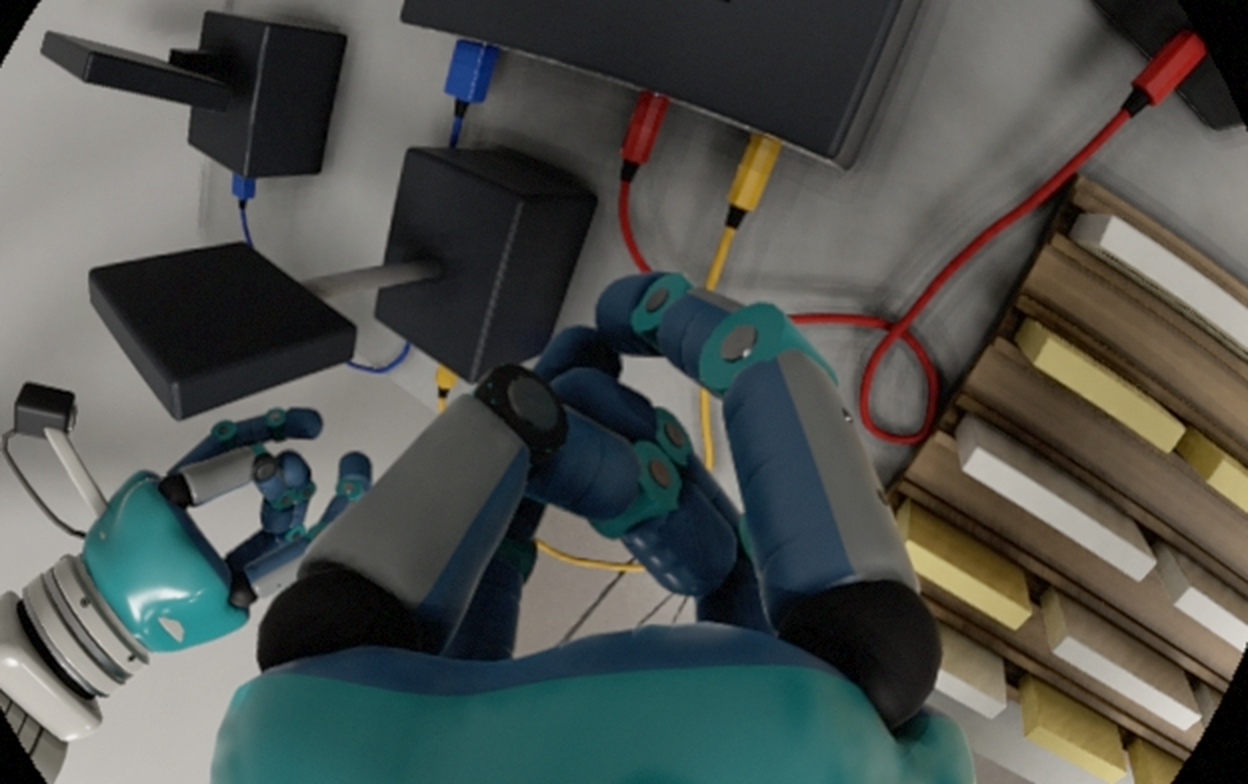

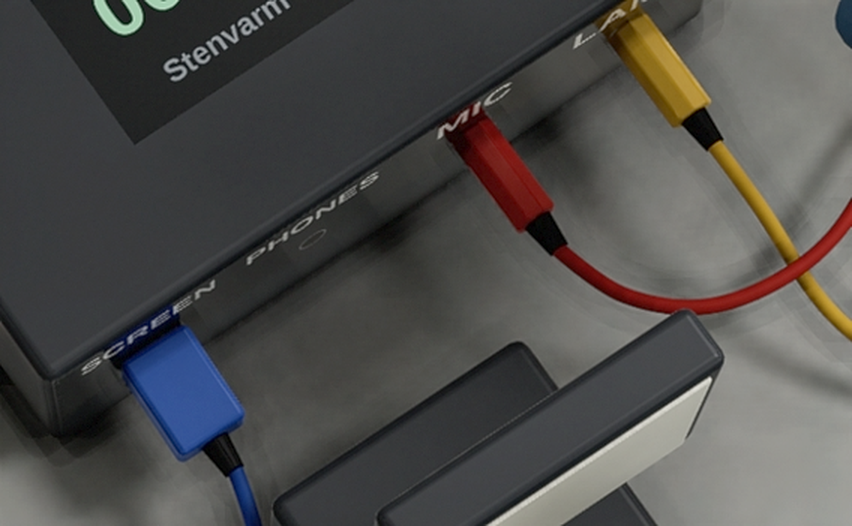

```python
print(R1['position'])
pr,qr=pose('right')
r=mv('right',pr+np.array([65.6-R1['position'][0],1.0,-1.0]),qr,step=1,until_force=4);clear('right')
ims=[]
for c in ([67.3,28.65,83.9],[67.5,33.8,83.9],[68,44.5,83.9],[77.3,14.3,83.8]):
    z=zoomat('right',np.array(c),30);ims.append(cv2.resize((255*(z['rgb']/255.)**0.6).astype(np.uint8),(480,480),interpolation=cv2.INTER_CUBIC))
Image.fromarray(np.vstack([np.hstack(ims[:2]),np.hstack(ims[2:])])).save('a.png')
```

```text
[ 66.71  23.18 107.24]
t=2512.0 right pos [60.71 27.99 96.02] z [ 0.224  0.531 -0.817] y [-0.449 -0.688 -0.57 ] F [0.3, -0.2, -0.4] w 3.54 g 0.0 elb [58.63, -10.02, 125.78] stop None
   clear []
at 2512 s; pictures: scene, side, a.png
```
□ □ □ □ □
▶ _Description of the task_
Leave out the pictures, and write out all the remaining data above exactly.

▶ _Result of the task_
```python
print(R1['position'])
pr,qr=pose('right')
r=mv('right',pr+np.array([65.6-R1['position'][0],1.0,-1.0]),qr,step=1,until_force=4);clear('right')
ims=[]
for c in ([67.3,28.65,83.9],[67.5,33.8,83.9],[68,44.5,83.9],[77.3,14.3,83.8]):
    z=zoomat('right',np.array(c),30);ims.append(cv2.resize((255*(z['rgb']/255.)**0.6).astype(np.uint8),(480,480),interpolation=cv2.INTER_CUBIC))
Image.fromarray(np.vstack([np.hstack(ims[:2]),np.hstack(ims[2:])])).save('a.png')
```

```text
[ 66.71  23.18 107.24]
t=2512.0 right pos [60.71 27.99 96.02] z [ 0.224  0.531 -0.817] y [-0.449 -0.688 -0.57 ] F [0.3, -0.2, -0.4] w 3.54 g 0.0 elb [58.63, -10.02, 125.78] stop None
   clear []
at 2512 s; pictures: scene, side, a.png
```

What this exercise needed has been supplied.